Erst recht gibt es keinerlei Grund, die Regelungen des Neutralitätsgesetzes, die in Einrichtungen von Justiz und Polizei bei hoheitlicher Tätigkeit das Zeigen religiöser Symbole verbietet, abzuschaffen. Rechtspflege, Justizvollzug und Polizei treten zu weiten Teilen den Rechtsunterworfenen hoheitlich gegenüber. In dieser Situation als nicht oder anders religiös gebundene Person religiösen Zeichen ausgesetzt zu sein, ist nicht hinnehmbar. Die Religiosität anderer zu tolerieren ist zwar ein Zeichen guten Zusammenlebens. Das heißt aber nicht, dass diese Menschen sich deren herausragender Religionsbekundung auch dann aussetzen müssen, wenn die religiösen Menschen ihnen hoheitlich und potentiell mit Zwang gegenübertreten. Ist das aber so, gebieten es Überlegungen der Vermeidung von Abgrenzungsschwierigkeiten und der Rechtssicherheit innerhalb der Einrichtungen, unnötige Unterschiede zu machen. Es geht um das Vertrauen in die Institution, nicht darum, dass ein Mensch in seinen Ansichten religiös neutral sein muss.
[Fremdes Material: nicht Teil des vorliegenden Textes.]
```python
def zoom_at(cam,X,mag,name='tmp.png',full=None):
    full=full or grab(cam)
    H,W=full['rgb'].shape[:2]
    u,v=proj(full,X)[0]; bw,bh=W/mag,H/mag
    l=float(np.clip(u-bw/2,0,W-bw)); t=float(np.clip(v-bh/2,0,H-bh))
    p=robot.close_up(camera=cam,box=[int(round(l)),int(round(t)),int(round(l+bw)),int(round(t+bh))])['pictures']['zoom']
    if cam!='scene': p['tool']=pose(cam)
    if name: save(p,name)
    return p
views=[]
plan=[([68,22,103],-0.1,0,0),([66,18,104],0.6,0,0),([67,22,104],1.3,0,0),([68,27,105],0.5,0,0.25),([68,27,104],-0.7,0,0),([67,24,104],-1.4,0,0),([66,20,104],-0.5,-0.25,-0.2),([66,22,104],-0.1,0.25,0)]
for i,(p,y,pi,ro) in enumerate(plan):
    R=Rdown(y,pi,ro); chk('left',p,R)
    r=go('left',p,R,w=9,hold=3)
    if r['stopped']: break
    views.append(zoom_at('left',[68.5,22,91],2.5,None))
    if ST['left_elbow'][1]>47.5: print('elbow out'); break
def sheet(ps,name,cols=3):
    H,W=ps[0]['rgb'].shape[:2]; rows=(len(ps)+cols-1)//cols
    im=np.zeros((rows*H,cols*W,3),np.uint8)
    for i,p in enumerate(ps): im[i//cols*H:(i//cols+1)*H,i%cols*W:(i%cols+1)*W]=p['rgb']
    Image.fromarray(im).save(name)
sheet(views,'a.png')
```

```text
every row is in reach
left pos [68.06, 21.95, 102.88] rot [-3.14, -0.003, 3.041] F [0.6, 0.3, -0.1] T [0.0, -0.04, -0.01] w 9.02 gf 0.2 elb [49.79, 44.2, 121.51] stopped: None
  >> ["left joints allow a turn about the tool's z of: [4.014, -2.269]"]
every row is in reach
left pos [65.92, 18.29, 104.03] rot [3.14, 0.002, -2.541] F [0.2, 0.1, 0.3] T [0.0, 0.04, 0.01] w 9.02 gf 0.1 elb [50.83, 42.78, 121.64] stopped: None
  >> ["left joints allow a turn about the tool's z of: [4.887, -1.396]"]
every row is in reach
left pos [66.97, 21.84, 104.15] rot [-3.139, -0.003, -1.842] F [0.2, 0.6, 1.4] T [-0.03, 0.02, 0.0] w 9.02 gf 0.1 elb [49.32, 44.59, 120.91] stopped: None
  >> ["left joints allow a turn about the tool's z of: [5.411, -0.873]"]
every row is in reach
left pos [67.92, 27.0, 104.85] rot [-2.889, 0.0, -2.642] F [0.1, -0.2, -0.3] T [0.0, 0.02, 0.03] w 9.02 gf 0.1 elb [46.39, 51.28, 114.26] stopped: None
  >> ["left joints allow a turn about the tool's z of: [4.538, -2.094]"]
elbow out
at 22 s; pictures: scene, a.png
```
Und es geht auch nicht etwa um eine Verhinderung religiöser Debatten, sondern lediglich darum, dass die Rechtsunterworfenen ihnen nicht gegen ihren Willen ausgesetzt werden.
Letztlich gilt das Verbot des Zeigens religiöser Zeichen – nicht nur, wie in der Debatte fälschlich unterstellt wird, eines "islamischen" Kopftuches – im Berliner öffentlichen Dienst uneingeschränkt nur für hoheitliche Tätigkeiten in Justiz, Justizvollzug und Polizei. Dass im Einzelfall Regelungen bei Störungen in Schulen möglich sind, wirkt sich erst in diesen Einzelfällen aus, nicht aber bei der Einstellungspraxis. Dass diese einschränkenden Regelungen in ihrer Gesamtheit tatsächlich ein Problem sind, etwa indem nicht genug qualifizierte Beschäftigte gefunden werden, ist in keiner Weise belegbar. Und eine unangemessene Einschränkung ist das auch nicht. Die positive Religionsfreiheit bei hoheitlicher Tätigkeit steht nicht höher als die Religionsfreiheit der Rechtsunterworfenen, die dieser hoheitlichen Tätigkeit ausgesetzt sind. Und dabei geht es nicht nur um die negative Religionsfreiheit religiös nicht gebundener Rechtsunterworfener, sondern auch um die positive der Personen, die anders religiös gebunden sind als die ein religiöses Zeichen tragende Person mit hoheitlichen Aufgaben. Und die positive Religionsfreiheit steht auch nicht höher als das Ziel der Verhinderung religiösen Druckes in Schulen.
Im Übrigen sind die Berliner Regelungen im internationalen Vergleich moderat. Sowohl der Europäische Gerichtshof für Menschenrechte als auch der Gerichtshof der Europäischen Union haben rechtliche Regelungen grundsätzlich zugelassen, die das Tragen von "islamischen" Kopftüchern und anderen religiösen Symbolen im öffentlichen Dienst insgesamt ausschließen. Der Europäische Gerichtshof für Menschenrechte hat das sogar bei einem "Kopftuchverbot" für Schülerinnen angenommen. Soweit geht die Berliner Regelung gar nicht.